Mark Fix has been ranching outside of Miles City, Montana since the mid-1980s, raising cattle, alfalfa and grain on his 9,700 acre plot of land. But severe weather events have been stacking up in recent years: a tornado tore through his barn, flooding stranded his cows. It’s impacting his bottom line, and he’s convinced it’s from human-caused climate change.
“It seems like this carbon stuff has been affecting us in weird ways,” he said Tuesday from the Environmental Protection Agency’s Region Eight headquarters in Denver. Fix joined what’s expected to be about 1600 people giving feedback to the EPA this week on proposed rules restricting carbon dioxide emissions from the nation’s power plants.

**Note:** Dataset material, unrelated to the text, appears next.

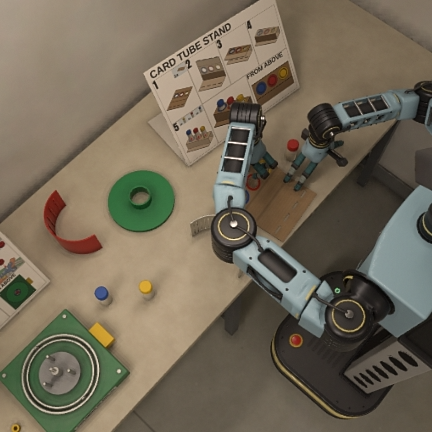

The proposal, as we reported back in June, would be the biggest step taken by the U.S. so far to combat the effects of climate change. The rules call for cutting carbon emissions from power plants in 2005 by nearly a third in the next 15 years. It’s accomplished through a complex state-by-state approach which requires fewer reductions the more an individual state relies on fossil fuels. While many environmentalists are hailing the proposal as an important step in the right direction, utilities and fossil fuel companies are saying it will lead to higher energy bills and a loss of jobs in sectors like the coal industry.
The public hearings on the rules, like the one attended by Mark Fix, are going on in Denver, Atlanta, Pittsburgh and Washington D. C. this week. The oral comments will be added to the about 300-thousand written comments the EPA has already taken in on the rules.
“It’s really been a high level of engagement by the public, which is exactly what we are hoping for,” said Jenny Noonan, a member of the EPA team writing the rules. The agency is still accepting public comment online until mid-October and plans to release the final rules next June.